Whether tests have great value or are more or less just dead weight depends on many factors in the software project, with many of them being non-technical. Some of these include:

  • Size of, age of, technology used, and architecture of the project
  • Size and technical proficiency of the team
  • Non-technical qualities of the team (e.g. personality, ability to collaborate together)
  • Relationship between the team and project (e.g. do people care about the project), including their history (e.g. has it been the same team maintaining the project, or many different teams over time)
  • Domain of the project

Depending on where a project lands on these factors (and many more not listed here), you will see various degrees of usefulness of tests. If you have a large project that’s been around for 10+ years, where many teams of varying degrees of skill have contributed to it, then tests will probably seem very valuable here. On the other hand, if you have an equally large and complex project, but one that has only been worked on by a single small team of highly competent engineers who not only work well together, but all deeply care personally about the project, then tests probably won’t appear as valuable. This is not to say that tests have no value in this case, since even the best people slip up and make mistakes which tests can help catch, but that their benefits may be reduced enough to not justify their costs.
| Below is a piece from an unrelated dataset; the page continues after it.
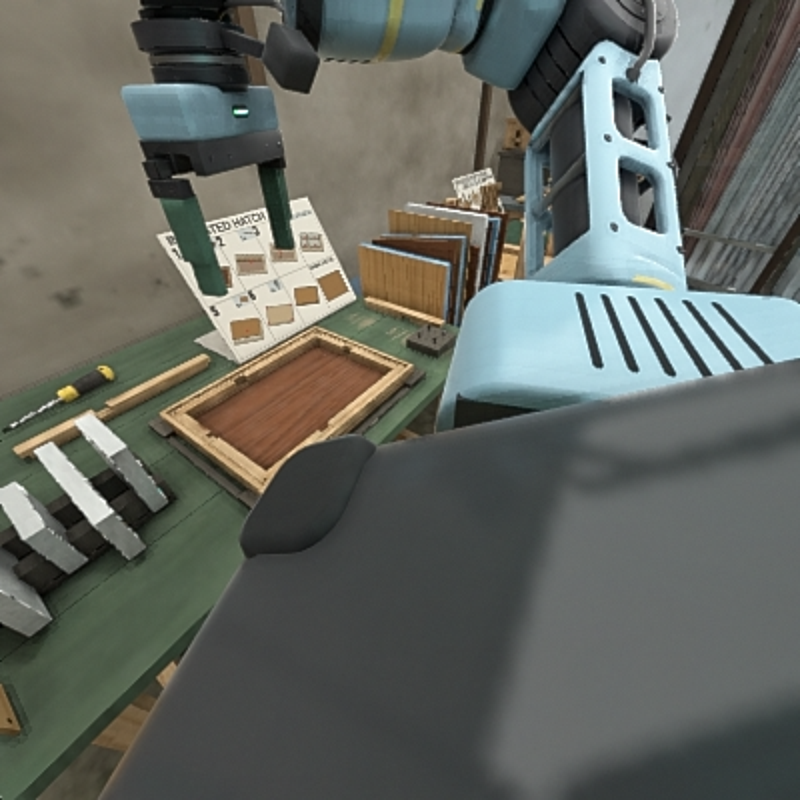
Thinking of each of these factors as adjustable dials, we can perhaps begin to quantify the value of tests as a framework more formally. For example, holding everything else constant, generally the larger and more complex a project is, the more value tests bring. Similarly, with everything else held the same, generally the smaller the team and the more skilled the team members, the less value tests bring. This is typically what the people that hold opinions about tests that start with “well it depends” try to do, they begin to fill in this heuristic framework. The problem is twofold. One is that there are simply too many factors to consider, and we can’t just “hold everything else constant” in real life. The other is that many of these factors are non-technical, such as how well a team collaborates or the personality of the project maintainer, and cannot be quantified.
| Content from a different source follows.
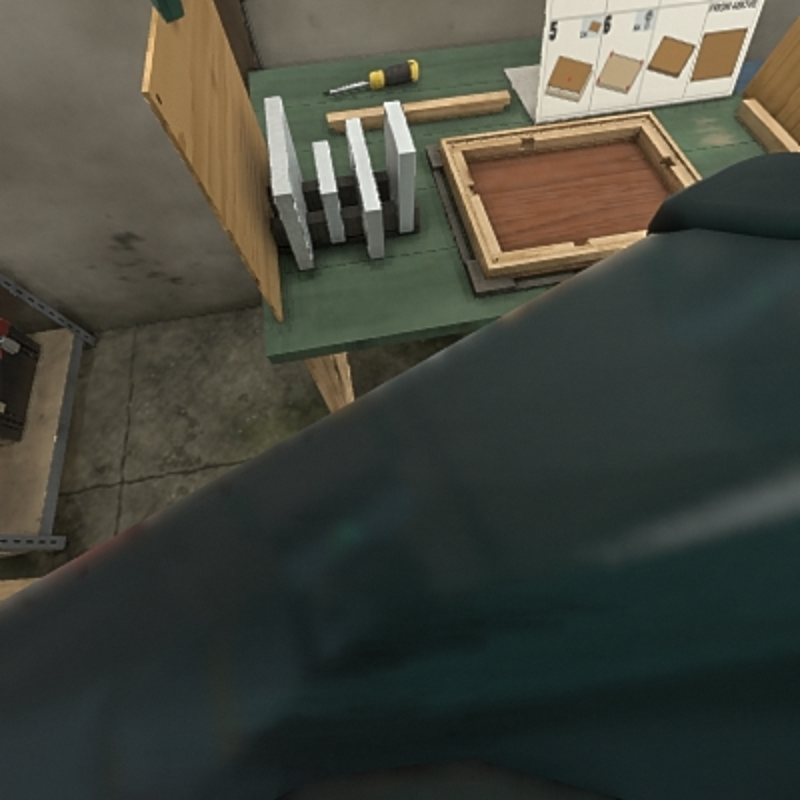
Without a way to formalize a framework, opinions about tests are just that, opinions. And like all opinions, they are formed in large part from our personal experiences and our thinking around those experiences. So the diverse opinions that people have about tests is simply a reflection of the diverse range of projects that people have encountered. There is no right or wrong answer, only more or less applicable for this specific set of software projects and teams. Even the “well it depends” answer will vary greatly in what comes after, based on people’s unique experiences.

But wait! Say you consider all of the above nuances and factors. If you view software engineering as a function of programming integrated over time, then over the course of a project, any of these factors could change unpredictably, there is high long term uncertainty, and so tests are always valuable in the long run. Shouldn’t this be the “true” general opinion about tests? Maybe, but even this idea is really only applicable to long-living non-personal software projects, and is not what everyone experiences.